00:44:39.000 He's against everything.
00:44:41.000 No, I mean, it's the weirdest campaign I've ever been engaged in.
00:44:44.000 It's even worse in terms of his behavior than the last time in 2020.
00:44:51.000 Um, so, um, this is this is the weirdest race he's ever been in.
00:44:54.000 I mean, I'll give him that.
00:44:56.000 This is a super weird race.
00:44:57.000 But Donald Trump is, by the way, up right now.
00:44:59.000 I mean, the polls are what the polls are.
00:45:02.000 And again, Donald Trump's sort of like weird, distractible nature is one of the reasons that I think people at this point are like, OK, I like the distracted guy rather than the guy who's laser focused on doing dumb crap.
00:45:12.000 I mean, Donald Trump spent the weekend Actively telling people that he looks like Elvis Presley.

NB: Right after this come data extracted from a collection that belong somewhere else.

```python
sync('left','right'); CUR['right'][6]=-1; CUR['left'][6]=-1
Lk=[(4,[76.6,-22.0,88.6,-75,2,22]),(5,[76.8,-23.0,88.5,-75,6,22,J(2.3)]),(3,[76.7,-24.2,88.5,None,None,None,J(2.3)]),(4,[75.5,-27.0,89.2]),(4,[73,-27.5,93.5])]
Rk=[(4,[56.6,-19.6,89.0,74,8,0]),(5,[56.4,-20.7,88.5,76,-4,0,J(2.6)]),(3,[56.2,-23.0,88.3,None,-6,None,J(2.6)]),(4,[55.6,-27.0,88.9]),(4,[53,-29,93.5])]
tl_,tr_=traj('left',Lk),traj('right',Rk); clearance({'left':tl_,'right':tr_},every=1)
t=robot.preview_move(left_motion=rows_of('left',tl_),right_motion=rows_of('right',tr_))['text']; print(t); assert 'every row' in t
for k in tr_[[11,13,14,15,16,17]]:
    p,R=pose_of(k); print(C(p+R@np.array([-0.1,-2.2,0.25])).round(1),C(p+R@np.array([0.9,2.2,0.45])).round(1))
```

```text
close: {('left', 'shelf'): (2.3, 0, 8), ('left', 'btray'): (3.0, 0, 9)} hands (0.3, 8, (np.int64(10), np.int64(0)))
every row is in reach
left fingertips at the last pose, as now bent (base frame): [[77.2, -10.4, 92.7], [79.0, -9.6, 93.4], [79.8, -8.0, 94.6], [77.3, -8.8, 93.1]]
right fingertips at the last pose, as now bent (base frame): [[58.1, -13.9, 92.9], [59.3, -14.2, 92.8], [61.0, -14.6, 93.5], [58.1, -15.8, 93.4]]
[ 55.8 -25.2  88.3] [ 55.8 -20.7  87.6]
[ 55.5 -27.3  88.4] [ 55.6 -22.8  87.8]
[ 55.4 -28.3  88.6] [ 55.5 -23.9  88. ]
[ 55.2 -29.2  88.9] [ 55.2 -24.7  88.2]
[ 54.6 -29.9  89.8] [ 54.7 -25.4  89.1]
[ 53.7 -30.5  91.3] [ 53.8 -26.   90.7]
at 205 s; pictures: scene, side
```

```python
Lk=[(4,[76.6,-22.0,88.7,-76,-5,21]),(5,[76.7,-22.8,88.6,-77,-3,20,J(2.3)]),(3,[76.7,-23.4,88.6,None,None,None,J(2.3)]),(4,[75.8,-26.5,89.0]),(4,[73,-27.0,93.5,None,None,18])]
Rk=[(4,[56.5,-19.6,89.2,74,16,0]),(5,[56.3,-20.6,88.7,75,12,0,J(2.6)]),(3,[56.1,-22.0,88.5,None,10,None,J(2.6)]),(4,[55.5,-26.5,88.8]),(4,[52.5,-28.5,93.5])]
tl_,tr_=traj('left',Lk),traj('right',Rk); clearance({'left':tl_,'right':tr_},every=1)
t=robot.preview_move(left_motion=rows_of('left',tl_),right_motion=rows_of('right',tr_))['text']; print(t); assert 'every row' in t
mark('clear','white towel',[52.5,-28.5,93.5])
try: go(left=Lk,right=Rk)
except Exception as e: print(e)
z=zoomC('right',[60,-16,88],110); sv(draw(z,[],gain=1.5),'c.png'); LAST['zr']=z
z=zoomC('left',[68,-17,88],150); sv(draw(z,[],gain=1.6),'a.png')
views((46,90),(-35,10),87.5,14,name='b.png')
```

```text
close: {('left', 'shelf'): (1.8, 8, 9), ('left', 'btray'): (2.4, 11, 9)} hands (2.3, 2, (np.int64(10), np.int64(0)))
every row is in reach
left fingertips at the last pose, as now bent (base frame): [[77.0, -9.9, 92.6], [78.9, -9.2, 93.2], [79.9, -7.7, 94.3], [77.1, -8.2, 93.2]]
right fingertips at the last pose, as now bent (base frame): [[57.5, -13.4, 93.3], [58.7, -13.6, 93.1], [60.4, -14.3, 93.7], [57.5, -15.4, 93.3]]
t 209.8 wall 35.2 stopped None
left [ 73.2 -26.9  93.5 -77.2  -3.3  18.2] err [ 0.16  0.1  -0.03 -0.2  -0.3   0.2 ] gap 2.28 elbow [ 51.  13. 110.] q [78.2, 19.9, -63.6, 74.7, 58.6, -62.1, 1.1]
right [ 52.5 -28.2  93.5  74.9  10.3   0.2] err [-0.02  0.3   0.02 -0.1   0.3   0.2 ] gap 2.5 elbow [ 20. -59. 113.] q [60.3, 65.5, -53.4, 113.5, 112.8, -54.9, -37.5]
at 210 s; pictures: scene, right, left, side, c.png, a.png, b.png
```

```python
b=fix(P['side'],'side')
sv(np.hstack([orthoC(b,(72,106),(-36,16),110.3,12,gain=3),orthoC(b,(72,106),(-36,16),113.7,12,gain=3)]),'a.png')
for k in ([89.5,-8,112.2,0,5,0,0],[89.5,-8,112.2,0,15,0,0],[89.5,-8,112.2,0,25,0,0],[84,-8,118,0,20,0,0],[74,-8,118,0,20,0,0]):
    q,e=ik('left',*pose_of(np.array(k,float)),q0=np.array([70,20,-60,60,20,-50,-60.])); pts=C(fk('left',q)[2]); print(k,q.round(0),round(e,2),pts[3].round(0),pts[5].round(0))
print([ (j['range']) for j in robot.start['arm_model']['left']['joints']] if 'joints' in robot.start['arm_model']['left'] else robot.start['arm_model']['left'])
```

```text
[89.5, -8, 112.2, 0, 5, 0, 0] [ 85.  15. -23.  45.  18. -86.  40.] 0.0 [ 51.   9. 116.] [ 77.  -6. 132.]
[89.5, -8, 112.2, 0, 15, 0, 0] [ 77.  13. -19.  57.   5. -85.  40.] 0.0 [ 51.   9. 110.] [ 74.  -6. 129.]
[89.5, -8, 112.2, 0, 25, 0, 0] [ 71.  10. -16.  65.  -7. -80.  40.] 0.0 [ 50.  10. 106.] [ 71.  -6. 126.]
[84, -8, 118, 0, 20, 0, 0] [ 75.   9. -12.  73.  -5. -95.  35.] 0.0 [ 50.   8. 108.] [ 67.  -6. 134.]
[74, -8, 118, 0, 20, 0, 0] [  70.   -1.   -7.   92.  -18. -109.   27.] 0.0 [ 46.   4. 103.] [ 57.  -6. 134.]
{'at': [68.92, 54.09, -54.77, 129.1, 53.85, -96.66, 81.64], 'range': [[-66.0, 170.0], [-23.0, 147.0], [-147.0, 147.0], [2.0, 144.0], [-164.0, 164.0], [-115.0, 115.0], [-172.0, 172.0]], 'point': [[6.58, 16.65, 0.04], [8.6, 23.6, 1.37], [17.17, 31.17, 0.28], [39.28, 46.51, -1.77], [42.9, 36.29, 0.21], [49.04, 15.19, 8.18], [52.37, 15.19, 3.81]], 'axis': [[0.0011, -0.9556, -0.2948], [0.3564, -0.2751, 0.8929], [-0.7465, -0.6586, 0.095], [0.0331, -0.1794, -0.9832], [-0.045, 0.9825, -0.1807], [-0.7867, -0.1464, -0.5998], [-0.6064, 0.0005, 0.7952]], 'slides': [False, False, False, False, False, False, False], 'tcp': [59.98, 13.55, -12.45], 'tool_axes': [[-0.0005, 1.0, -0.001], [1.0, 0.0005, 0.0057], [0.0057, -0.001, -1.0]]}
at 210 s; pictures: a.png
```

00:45:19.000 I'm not kidding.
00:45:20.000 He actively did that.
00:45:21.000 He went on his Truth Social page and he put out an actual image of himself in which he is mashed up with Elvis.
00:45:32.000 And he says, some people have been telling me I look like Elvis.
00:45:36.000 And most Americans are like, okay fine, I'd still rather have that than what we have currently.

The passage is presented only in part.